Fostering Challenge and Playfulness in Our Classes
For me, the goal of any learning activity should be to create an atmosphere of challenge, fun, and playfulness. As educators, we do this by getting students completely invested and absorbed in the task at hand. Listed below are ten questions I use before teaching a lesson to help ensure that I am fostering fun and playfulness in the classroom:
- What real-world tasks/problem-solving can I involve students in?
- Does the task focus on topics/issues that my students are likely to care about?
- How do I pique student interest in and/or build students’ background knowledge of the topic/task?
- Are my students required to generate original and innovative ideas/solutions?

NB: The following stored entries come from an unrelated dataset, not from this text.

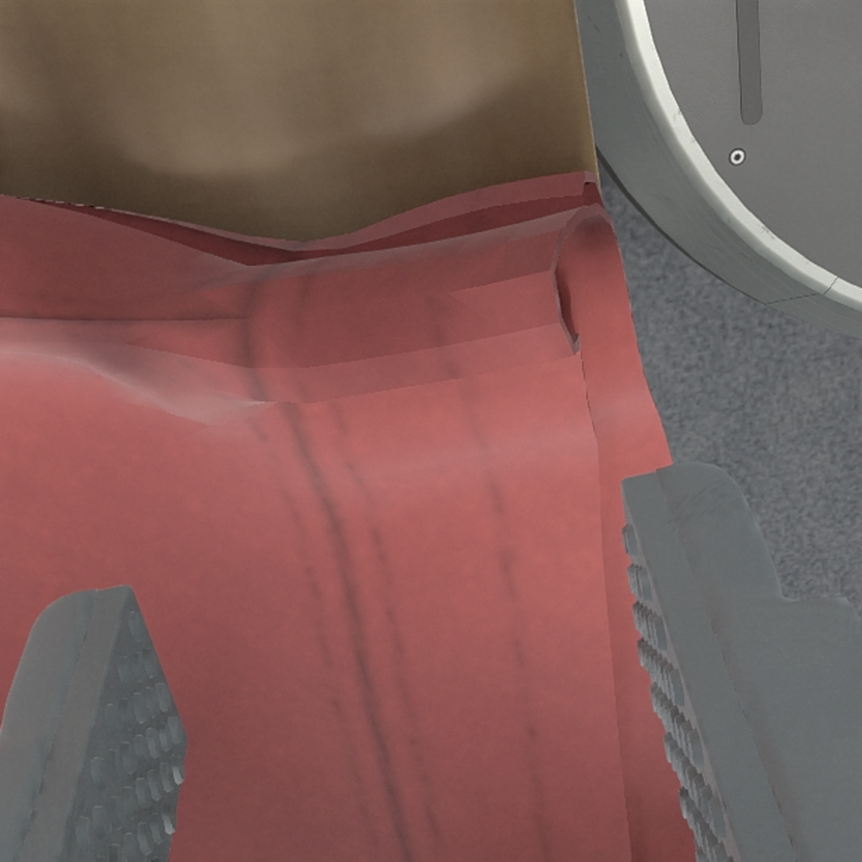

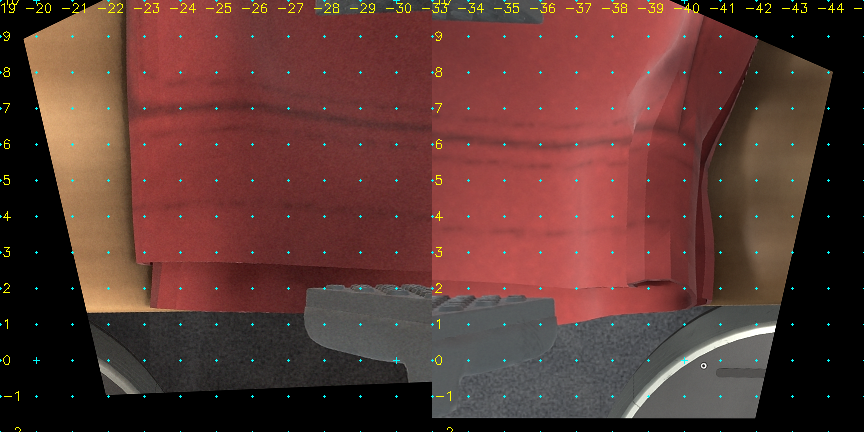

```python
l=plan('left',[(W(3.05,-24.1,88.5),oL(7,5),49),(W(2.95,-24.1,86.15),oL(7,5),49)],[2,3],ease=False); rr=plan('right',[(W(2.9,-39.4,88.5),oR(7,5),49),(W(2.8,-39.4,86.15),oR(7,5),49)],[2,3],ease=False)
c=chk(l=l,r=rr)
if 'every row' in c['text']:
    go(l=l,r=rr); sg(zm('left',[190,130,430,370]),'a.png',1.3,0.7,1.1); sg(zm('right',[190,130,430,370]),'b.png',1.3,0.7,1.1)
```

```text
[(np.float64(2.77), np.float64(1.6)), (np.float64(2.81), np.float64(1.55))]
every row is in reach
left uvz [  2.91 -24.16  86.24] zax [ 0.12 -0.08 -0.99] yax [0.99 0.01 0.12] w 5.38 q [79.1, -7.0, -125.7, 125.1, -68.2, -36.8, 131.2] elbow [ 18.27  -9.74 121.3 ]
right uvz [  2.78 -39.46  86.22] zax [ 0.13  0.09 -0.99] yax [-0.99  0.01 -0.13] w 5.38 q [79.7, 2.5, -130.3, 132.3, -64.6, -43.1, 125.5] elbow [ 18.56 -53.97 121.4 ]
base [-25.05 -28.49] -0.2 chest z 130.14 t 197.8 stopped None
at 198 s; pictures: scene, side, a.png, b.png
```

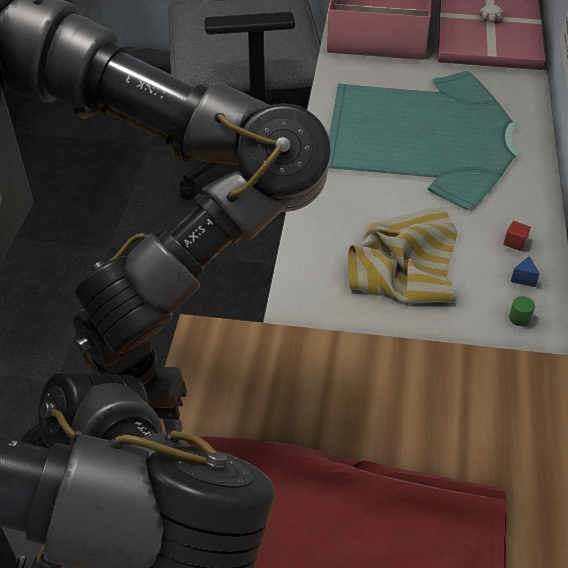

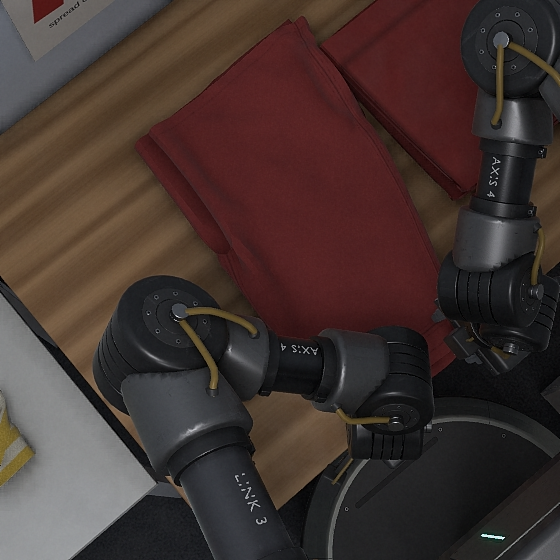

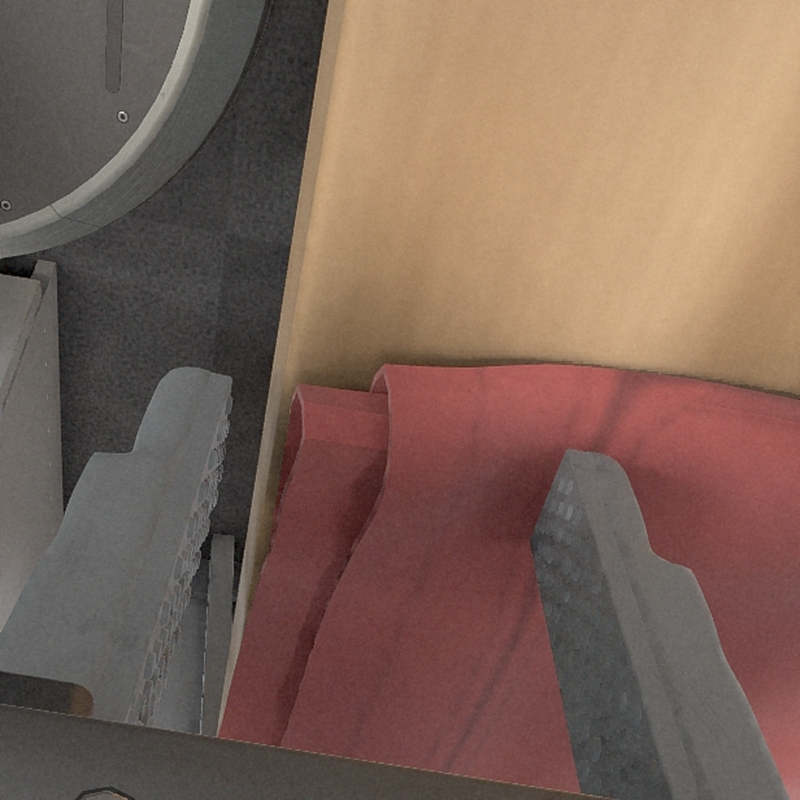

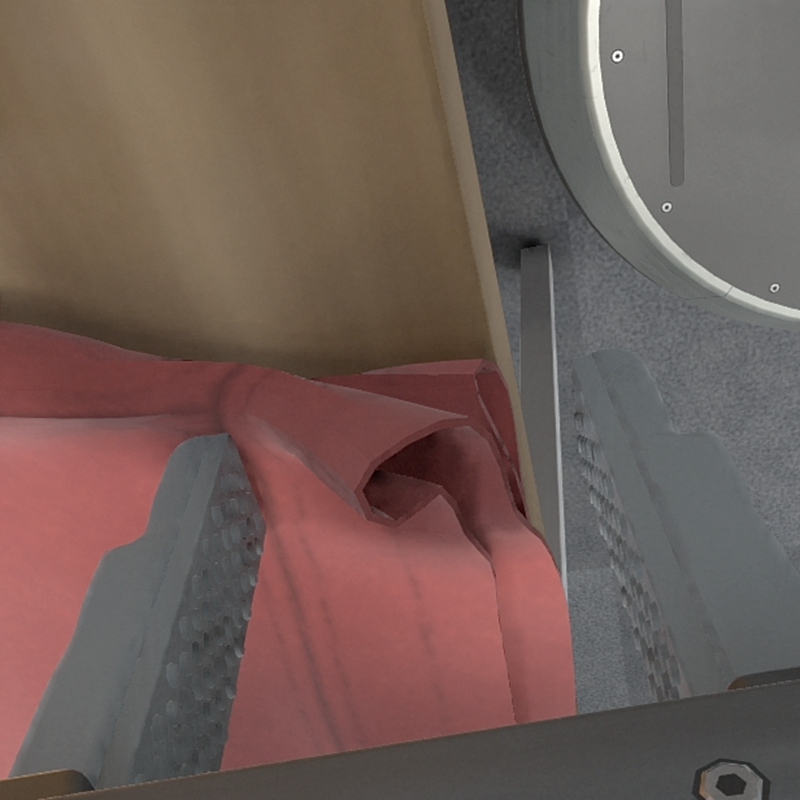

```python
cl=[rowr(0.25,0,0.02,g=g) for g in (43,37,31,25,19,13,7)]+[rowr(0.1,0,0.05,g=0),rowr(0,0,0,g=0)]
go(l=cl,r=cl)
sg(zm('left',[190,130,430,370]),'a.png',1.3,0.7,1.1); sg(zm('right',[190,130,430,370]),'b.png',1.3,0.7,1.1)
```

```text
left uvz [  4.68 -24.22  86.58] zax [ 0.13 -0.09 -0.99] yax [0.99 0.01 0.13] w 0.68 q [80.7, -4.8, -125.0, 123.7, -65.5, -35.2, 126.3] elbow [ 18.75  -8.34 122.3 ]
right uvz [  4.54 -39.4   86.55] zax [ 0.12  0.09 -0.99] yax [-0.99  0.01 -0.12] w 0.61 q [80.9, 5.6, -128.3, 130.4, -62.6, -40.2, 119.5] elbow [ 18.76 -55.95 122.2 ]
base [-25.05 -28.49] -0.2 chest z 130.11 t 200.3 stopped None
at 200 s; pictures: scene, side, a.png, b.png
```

- Do my students have the prerequisite knowledge/skills to accomplish the task?
- Are my students confident in their ability to complete the task, and/or how do I support their feelings of confidence about completing the task?
- How do I work to ensure that what I ask students to do is at just the right level of challenge? After all, If an assignment is too easy, students tune out. If it’s too difficult, they often give up.

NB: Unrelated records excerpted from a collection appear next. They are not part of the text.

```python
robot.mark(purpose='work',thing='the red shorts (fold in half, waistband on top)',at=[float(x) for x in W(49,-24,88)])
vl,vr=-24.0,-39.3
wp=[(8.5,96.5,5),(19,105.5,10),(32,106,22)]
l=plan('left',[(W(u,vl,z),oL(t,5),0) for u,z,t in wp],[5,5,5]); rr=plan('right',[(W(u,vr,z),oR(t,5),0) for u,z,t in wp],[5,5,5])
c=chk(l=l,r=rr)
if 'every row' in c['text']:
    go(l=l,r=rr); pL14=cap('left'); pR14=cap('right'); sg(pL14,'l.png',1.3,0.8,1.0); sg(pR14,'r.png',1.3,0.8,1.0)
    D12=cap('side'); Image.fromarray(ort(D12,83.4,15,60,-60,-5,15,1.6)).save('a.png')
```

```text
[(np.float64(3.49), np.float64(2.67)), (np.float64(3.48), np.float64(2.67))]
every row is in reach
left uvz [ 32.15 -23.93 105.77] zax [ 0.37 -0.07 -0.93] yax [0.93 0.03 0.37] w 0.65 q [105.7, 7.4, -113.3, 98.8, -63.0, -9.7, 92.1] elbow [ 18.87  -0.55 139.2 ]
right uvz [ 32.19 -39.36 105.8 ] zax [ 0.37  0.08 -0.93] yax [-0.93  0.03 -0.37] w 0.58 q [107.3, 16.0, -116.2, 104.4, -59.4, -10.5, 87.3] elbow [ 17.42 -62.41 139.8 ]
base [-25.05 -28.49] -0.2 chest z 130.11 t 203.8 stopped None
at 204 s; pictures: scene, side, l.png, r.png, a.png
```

- Is the task designed to help students focus deeply on a few topics/concepts rather than cover many superficially?
- Does the task challenge students to justify and/or clarify their solutions/ideas?
- Do my students have opportunities to make mistakes and to learn from them?

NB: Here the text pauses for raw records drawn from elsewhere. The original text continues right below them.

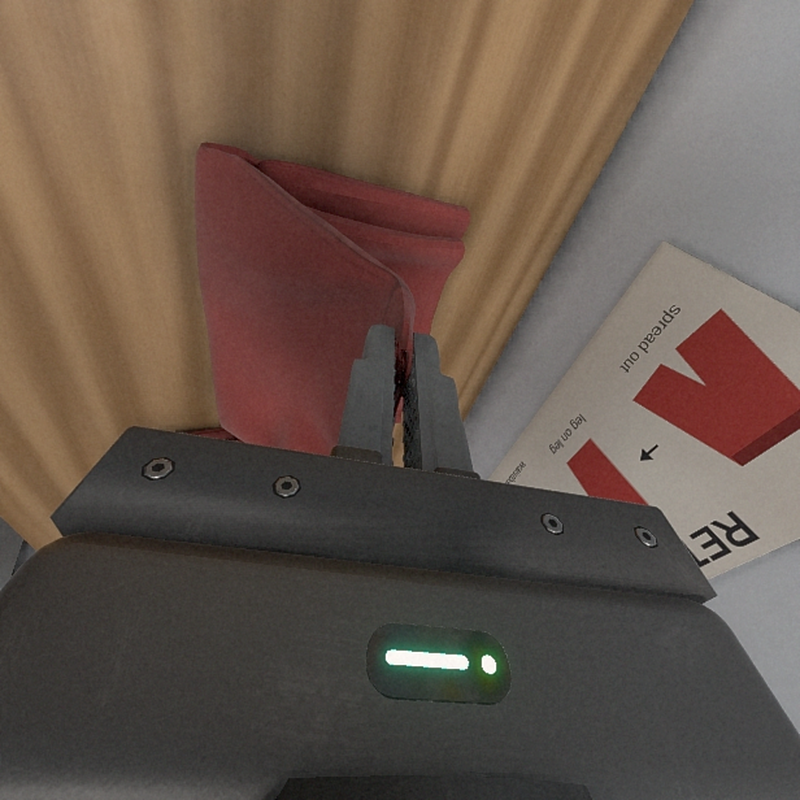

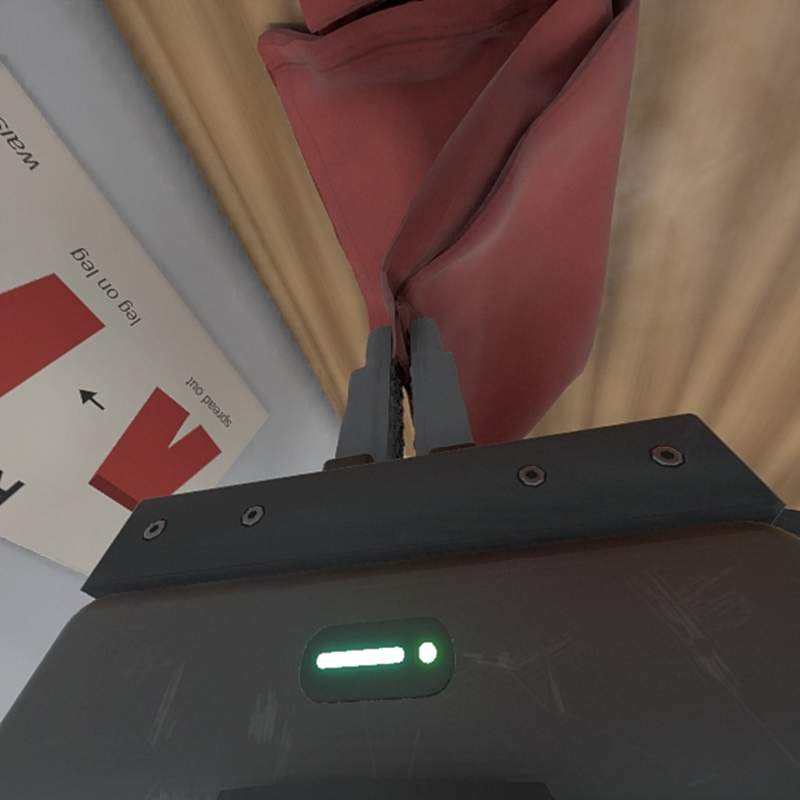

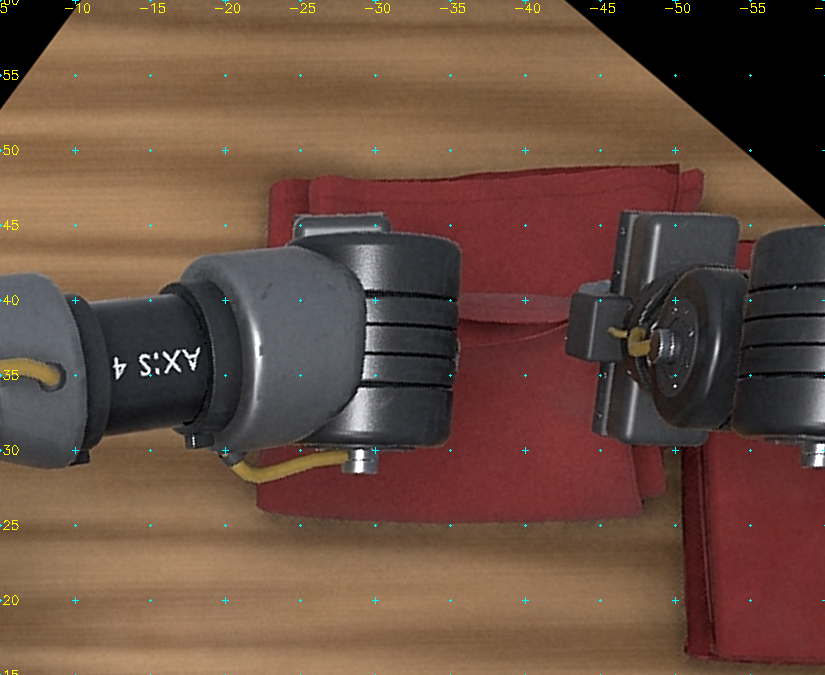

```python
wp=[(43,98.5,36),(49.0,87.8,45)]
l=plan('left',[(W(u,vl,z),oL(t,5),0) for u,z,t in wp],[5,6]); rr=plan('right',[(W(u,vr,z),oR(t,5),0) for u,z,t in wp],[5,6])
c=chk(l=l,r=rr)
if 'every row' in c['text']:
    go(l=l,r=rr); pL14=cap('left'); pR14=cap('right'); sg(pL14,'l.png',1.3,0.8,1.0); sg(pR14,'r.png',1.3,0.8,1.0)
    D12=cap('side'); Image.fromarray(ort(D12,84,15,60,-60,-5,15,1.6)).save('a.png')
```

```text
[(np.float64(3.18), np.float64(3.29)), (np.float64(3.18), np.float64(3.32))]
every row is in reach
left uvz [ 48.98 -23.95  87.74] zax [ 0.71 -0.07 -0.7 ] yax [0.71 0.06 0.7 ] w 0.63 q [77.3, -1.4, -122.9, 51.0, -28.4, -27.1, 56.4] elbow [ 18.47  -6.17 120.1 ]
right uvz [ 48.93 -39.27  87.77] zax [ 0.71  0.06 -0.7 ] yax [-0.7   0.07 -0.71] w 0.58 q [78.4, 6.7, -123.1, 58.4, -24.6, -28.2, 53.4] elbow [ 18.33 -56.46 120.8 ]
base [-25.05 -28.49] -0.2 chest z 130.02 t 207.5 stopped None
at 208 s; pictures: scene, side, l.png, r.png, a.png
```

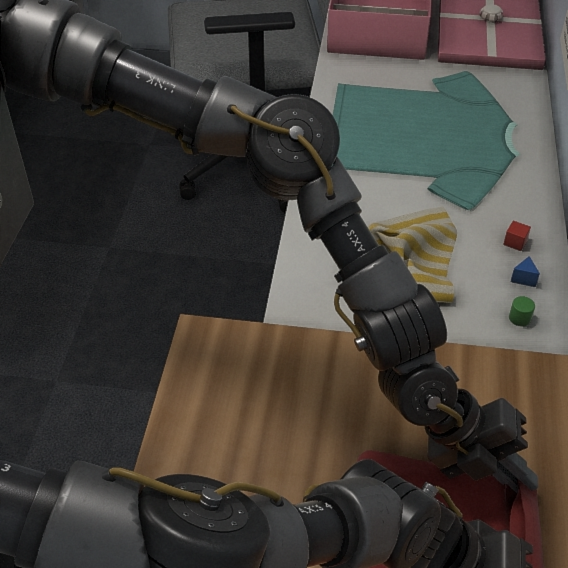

Technology Can Help Flip the Fun Switch
Our use of technology in a deliberate, meaningful, and empowering manner is one way we can help switch students’ perception of assignments from something they have to do into something that they get to do.
Flipgrid
Flipgrid has been around for a little while, but it remains one of those tools that is bound to boost students’ interest and effort. Flipgrid allows teachers to create prompts that students can respond to with short videos.
To maintain security and privacy, teachers can set a password that users must enter to access the grid, topic or response. There is an option for students to receive email notifications when new topics are created and new videos are recorded and for students to download their videos after creating a response.
In a Cult of Pedagogy blog post earlier this month, Jennifer Gonzalez offered this suggestion for using Flipgrid in the classroom:
“This tool would be a great way to get students talking about any topic, reflect on a book or film, or ask questions about something you’re exploring in class.…At a time when we are all getting less and less comfortable with face-to-face communication, preferring instead to talk through text, Flipgrid gives us a way to bring our real voices, our actual faces, our true, less-edited selves back into play.”
Sutori
Sutori is a slick way for students to share knowledge by creating interactive timelines and stories. It’s a free classroom tool that enables teachers and students to create professional looking products through a simple and easy-to-use interface.
Right now, teachers across the country are using Sutori to help their students present innovative ideas, share solutions to problems, and create stories in just about every content area and grade level.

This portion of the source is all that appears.